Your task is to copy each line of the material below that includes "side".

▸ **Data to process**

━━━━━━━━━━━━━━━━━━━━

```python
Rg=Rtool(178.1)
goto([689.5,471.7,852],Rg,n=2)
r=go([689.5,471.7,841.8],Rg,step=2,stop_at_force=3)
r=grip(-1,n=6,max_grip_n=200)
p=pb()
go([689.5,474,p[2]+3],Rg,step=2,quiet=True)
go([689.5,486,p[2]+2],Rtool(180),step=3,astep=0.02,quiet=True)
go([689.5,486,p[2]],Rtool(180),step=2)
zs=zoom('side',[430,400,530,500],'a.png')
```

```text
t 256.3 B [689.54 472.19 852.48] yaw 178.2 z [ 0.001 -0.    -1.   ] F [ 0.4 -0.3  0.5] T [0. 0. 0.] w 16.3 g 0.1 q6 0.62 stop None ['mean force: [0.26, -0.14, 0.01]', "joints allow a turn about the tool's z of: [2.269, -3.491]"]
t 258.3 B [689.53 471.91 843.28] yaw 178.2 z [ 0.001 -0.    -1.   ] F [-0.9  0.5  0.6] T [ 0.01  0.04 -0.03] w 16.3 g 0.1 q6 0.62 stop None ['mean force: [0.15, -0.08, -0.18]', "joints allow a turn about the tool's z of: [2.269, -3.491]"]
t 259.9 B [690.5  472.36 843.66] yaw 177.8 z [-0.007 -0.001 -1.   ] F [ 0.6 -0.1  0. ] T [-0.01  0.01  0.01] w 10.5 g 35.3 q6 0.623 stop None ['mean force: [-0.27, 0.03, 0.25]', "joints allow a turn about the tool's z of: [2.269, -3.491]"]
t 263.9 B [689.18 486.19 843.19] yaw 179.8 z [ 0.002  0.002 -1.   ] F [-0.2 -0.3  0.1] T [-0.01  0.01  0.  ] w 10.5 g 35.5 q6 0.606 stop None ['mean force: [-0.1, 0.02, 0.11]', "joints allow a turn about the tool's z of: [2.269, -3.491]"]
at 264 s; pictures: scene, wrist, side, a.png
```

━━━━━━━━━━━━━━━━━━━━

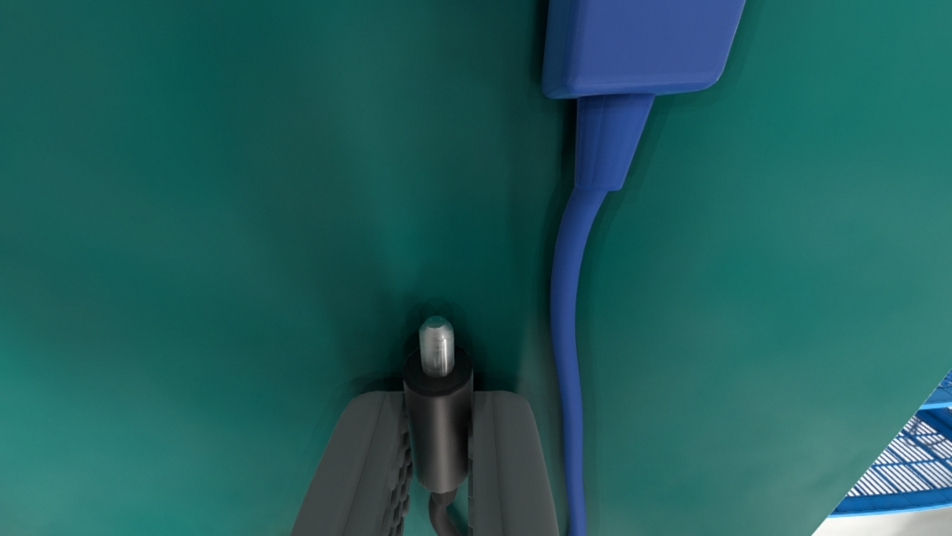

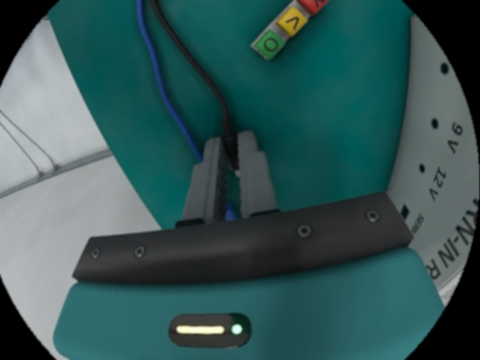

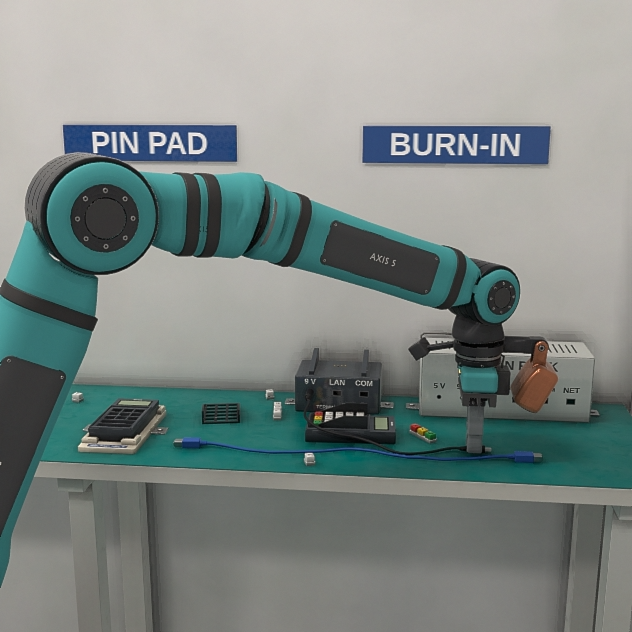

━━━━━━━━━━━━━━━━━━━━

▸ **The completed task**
zs=zoom('side',[430,400,530,500],'a.png')
at 264 s; pictures: scene, wrist, side, a.png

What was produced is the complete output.